Tissue Culture Equipment:
The following equipment is required for animal tissue culture -
Autoclave: For sterilising culture media and instruments.
Centrifuge: To separate cells and other components from the culture.
Incubator: Regulates temperature and CO2 levels for optimal cell growth.
Water Bath: To maintain a consistent temperature during experiments.
Refrigerator: For storing culture media and reagents.
Freezer (-20°C): For storing cells and sensitive reagents.
pH Metre: To measure and adjust the pH of culture media.
Chemical Balance: For precise measurement of chemicals.
Stirrer: To mix solutions and culture media.
Bunsen Burner/Spirit Lamp: For sterilising instruments and maintaining a sterile environment.
Culture Vessels with Screw Cap: For growing and storing cultures.
Pasteur Pipettes: For transferring small volumes of liquids.
Inverted Microscope: For observing cell cultures.
Liquid Nitrogen Freezer: For cryopreservation of cells.
Liquid Nitrogen Storage Flask: For long-term storage of cryopreserved cells.
Bench Centrifuge: For quick centrifugation tasks.
Soaking Bath: For cleaning culture vessels.
Deep Washing Sink: For washing and rinsing equipment.
Pipette Cylinder(s): For holding and sterilising pipettes.
Pipette Washer: For cleaning pipettes.
Water Purifier: For obtaining deionized or distilled water.
Animal Tissue Culture Media
Mammalian cells in the body receive essential nutrients through blood circulation, which provides a constant supply of oxygen, nutrients, and growth factors necessary for cell survival and function.
Culturing Cells In Vitro:
Nutrient Requirements: When culturing these cells in vitro (outside the body), it is essential to replicate the nutrient-rich environment provided by blood. The culture media used must contain components similar to those found in blood, including vitamins, minerals, amino acids, glucose, and growth factors.

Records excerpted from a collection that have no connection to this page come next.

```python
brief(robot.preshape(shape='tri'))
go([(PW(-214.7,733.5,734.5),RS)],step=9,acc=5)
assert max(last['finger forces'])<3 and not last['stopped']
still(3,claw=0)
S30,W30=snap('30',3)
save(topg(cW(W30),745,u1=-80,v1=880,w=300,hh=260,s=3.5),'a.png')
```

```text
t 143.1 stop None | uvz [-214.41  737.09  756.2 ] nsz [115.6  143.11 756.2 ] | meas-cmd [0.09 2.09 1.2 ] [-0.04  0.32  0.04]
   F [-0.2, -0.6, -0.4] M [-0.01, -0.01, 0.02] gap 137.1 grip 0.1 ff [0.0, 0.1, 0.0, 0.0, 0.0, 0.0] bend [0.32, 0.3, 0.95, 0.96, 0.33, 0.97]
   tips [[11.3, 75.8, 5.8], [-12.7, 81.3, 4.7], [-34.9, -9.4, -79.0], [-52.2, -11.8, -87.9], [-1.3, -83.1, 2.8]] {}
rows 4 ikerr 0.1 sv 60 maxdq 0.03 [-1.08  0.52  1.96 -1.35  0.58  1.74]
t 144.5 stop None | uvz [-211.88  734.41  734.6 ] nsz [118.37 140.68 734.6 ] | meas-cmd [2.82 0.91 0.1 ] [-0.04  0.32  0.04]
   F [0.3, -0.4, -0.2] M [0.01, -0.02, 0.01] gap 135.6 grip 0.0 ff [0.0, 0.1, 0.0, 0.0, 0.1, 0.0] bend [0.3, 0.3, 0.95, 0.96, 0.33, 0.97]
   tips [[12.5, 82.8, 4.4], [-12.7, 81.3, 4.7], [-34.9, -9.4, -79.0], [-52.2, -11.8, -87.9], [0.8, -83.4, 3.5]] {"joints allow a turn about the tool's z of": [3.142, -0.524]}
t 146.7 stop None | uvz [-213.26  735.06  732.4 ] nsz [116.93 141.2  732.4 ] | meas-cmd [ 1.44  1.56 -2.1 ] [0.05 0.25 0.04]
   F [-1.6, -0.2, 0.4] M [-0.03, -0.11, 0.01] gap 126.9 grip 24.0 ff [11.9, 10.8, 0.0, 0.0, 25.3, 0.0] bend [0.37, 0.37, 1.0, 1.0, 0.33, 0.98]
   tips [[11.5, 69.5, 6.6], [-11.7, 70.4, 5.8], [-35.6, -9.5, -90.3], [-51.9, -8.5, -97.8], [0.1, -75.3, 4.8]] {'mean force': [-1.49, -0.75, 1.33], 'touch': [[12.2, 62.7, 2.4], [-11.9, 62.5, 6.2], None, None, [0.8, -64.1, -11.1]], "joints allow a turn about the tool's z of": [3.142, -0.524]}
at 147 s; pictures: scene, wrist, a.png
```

Choosing the Culture Medium
Factors Influencing Choice:
Type of Cells: Different cells have varying nutritional and environmental needs. The medium must be tailored to the specific type of cells being cultured.
Purpose of Culture:
Growth: Media optimised for cell proliferation.
Differentiation: Media that promotes the specialisation of cells into specific types.
Production of Desired Products: Media designed to maximise the production of proteins, antibodies, or other cellular products.
Types of Culture Media
Natural Media
Source: Obtained from various biological fluids like plasma, serum, lymph, amniotic fluid, and tissue extracts.
Examples:
Body Fluids: Plasma, serum, lymph, amniotic fluid, ascitic and pleural fluids, and aqueous humour.
Tissue Extracts: Liver, spleen, bone marrow, and embryo extracts, particularly chick embryo extract.
Usage: Tested for sterility and toxicity before being used for culturing cells. Some researchers still prefer natural media for organ culture.
Artificial Media
Development: Partially defined artificial media have been used for cell culture since 1950.
Criteria for Selection:
Nutrient Supply: The medium must provide all necessary nutrients for cell growth.
pH Maintenance: It should maintain a physiological pH of around 7.0 with adequate buffering.
Sterility: The medium must be sterile and isotonic to the cells.
The foundation of cell culture media is the balanced salt solution, initially designed to create a physiological pH and osmolarity necessary for maintaining cells in vitro. To support the growth and proliferation of cells, various components such as glucose, amino acids, vitamins, growth factors, and antibiotics are added, leading to the development of multiple media formulations. The addition of serum to these media is a common practice, though, in recent years, some researchers have begun using serum-free media.
The physicochemical properties required for tissue culture media are briefly described. This includes a discussion on balanced salt solutions, commonly used culture media, and serum-free media.
Physicochemical Properties of Culture Media
Culture media must possess specific physicochemical properties (such as pH, O₂, CO₂, buffering, osmolarity, viscosity, and temperature) to ensure the proper growth and proliferation of cultured cells.
pH:
Most cells grow optimally at a pH range of 7.0 to 7.4, though there can be slight variations depending on the cell type (e.g., cell lines).
The pH of the media is often monitored using the indicator phenol red.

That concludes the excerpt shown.